The central reason I’m interested in Joe-planning, though, is that I think the instrumental convergence argument makes the most sense if Joe-planning is involved—e.g., if the agent is running simulations that allow it to notice and respond to incentives to seek power (there are versions of the argument that don’t appeal to Joe-planning, but I like these less—see discussion in footnote 87 here). It’s true that you can end up power-seeking-ish via non-Joe-planning paths (for example, if in training you developed sphex-ish heuristics that favor power-seeking-ish actions); but when I actually imagine AI systems that end up power-seeking, I imagine it happening because they noticed, in the course of modeling the world in order to achieve their goals, that power-seeking (even in ways humans wouldn’t like) would help.

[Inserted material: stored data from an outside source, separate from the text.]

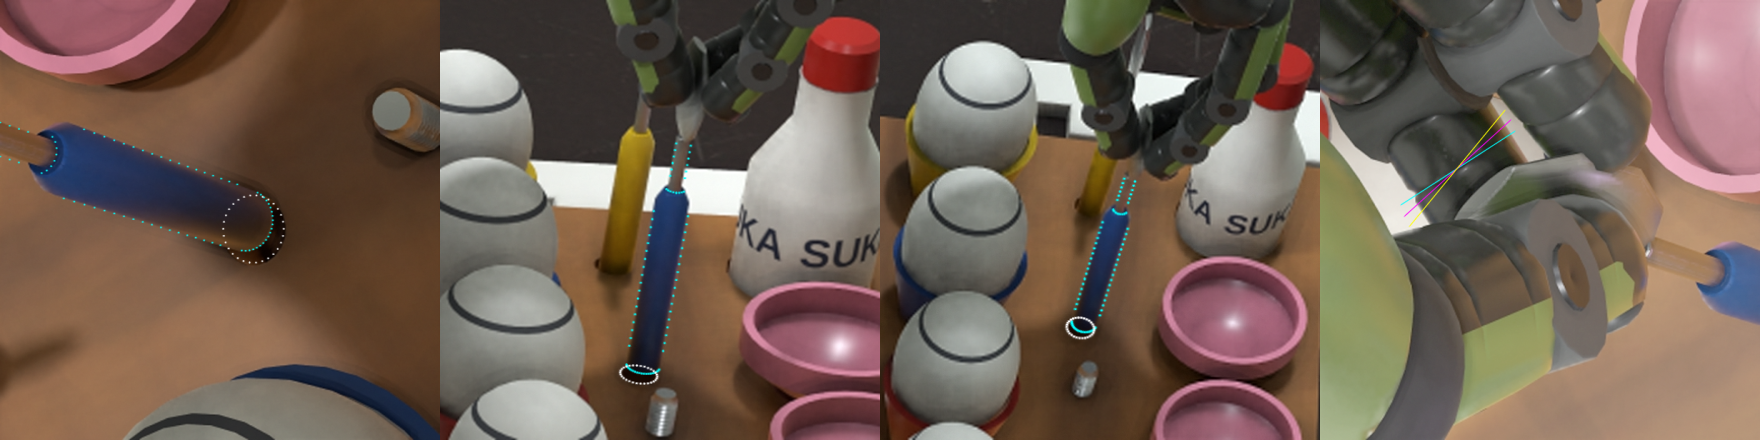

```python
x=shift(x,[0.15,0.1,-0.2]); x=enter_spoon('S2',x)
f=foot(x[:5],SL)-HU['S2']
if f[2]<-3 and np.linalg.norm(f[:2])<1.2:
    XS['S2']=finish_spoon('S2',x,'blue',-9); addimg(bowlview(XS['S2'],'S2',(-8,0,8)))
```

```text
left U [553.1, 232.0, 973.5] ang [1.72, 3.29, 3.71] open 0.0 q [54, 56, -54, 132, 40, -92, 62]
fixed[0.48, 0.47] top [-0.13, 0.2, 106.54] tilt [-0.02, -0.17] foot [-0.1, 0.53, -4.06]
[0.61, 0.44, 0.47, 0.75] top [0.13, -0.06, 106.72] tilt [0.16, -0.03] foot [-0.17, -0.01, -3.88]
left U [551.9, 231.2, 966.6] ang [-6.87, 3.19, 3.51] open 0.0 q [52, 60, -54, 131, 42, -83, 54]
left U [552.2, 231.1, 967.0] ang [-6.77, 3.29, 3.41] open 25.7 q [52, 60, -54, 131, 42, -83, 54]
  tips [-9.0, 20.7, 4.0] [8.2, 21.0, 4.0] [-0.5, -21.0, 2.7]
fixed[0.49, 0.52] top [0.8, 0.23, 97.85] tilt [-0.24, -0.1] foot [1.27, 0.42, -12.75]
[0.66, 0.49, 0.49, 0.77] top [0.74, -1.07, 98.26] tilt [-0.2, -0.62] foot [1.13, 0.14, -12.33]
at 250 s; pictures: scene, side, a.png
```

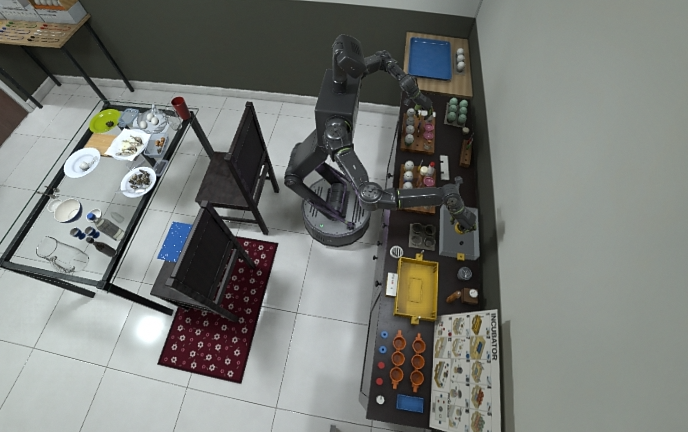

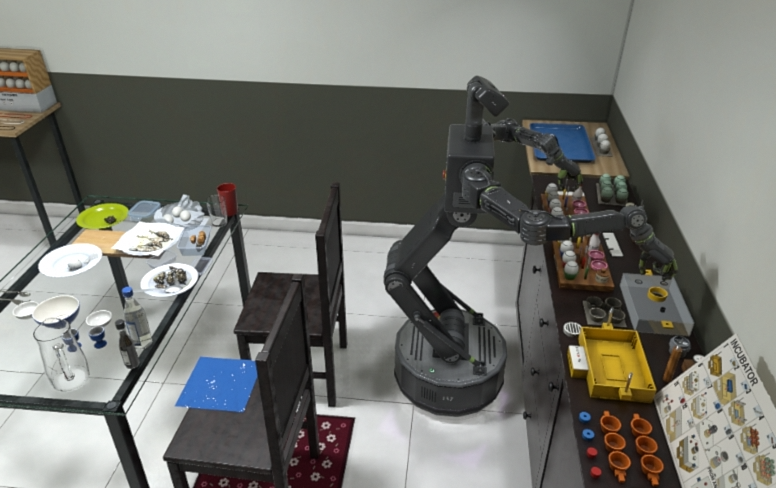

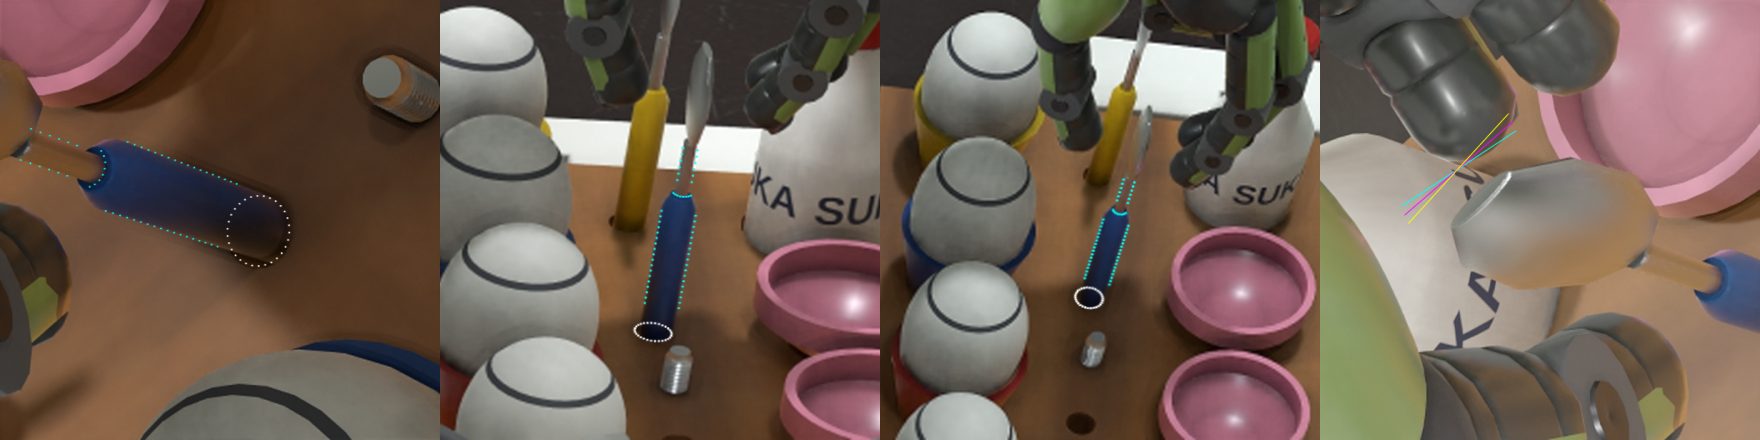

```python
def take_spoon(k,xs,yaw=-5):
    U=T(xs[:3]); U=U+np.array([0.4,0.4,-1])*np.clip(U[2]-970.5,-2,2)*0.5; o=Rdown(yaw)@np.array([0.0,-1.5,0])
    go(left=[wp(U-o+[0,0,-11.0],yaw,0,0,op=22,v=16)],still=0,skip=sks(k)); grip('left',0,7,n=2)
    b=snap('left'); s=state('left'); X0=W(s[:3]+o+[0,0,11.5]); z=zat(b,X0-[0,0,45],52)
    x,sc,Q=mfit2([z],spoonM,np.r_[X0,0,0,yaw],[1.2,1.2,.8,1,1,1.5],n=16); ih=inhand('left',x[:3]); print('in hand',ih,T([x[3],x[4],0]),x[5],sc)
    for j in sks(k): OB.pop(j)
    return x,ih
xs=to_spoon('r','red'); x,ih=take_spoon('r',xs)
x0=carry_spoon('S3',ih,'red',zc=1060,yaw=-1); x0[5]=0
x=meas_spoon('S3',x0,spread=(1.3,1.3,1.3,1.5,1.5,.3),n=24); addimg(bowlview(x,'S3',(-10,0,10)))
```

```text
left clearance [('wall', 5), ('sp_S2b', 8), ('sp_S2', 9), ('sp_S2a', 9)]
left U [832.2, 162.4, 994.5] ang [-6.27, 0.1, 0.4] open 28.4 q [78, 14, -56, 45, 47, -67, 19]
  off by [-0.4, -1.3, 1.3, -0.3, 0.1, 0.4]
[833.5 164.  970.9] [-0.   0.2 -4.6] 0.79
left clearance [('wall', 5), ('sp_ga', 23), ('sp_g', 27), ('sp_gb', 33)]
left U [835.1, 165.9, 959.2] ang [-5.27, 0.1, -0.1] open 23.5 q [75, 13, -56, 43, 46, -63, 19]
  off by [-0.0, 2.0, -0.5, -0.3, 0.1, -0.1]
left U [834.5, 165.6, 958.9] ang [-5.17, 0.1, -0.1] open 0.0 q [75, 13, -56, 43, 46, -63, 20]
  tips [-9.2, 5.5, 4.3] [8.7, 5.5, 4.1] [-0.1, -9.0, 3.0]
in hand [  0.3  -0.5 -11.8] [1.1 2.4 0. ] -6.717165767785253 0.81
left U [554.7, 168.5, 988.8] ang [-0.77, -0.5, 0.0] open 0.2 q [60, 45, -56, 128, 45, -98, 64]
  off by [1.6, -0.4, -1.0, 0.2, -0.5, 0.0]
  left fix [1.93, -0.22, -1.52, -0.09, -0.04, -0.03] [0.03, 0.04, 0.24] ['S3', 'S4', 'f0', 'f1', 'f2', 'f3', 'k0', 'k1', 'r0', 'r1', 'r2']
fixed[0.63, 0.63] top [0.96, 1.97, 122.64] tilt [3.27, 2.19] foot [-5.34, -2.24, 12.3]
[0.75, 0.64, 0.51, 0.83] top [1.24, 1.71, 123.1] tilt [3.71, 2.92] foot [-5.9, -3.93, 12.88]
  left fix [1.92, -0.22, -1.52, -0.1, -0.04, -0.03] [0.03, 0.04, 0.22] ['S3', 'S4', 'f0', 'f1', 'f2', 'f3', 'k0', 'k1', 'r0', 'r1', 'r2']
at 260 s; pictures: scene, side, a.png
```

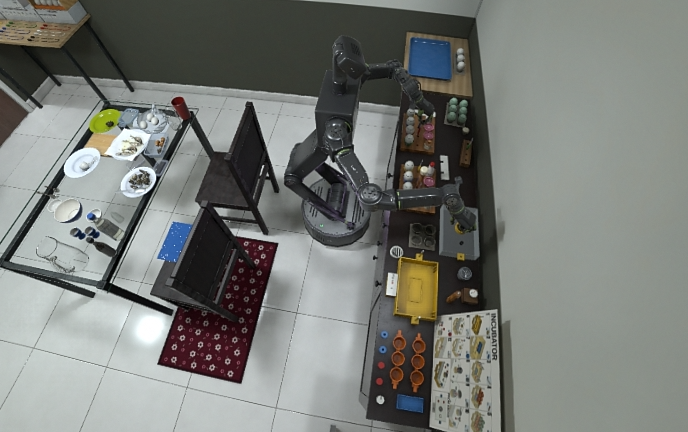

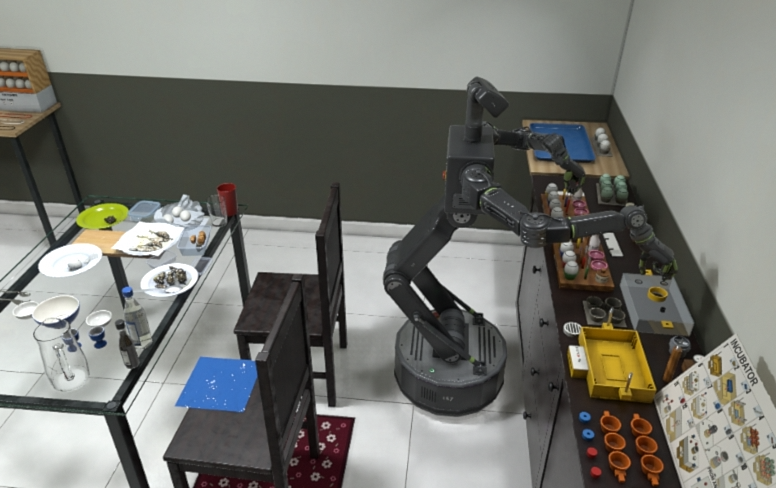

Can this happen without Ben-planning? I think it can. Suppose, for example, that none of your previous Joe-planning models were power-seeking. Then, you train a new Joe-planner, who can run more sophisticated simulations. On some inputs, this Joe-planner realizes that power-seeking is advantageous, and goes for it (or starts deceiving you, or whatever).
Re: (2), for the reasons discussed in section 3.1, I tend to see Joe-planning as pretty key to lots of task-performance — though I acknowledge that my intuitions are surprised by how much it looks like you can do via something more intuitively “sphexish.” And I acknowledge that some of those arguments may apply less to Ben-planning. I do think this is some comfort, since agents that learn via planning are indeed scarier. But I am separately worried that ongoing learning will be very useful/incentivized, too.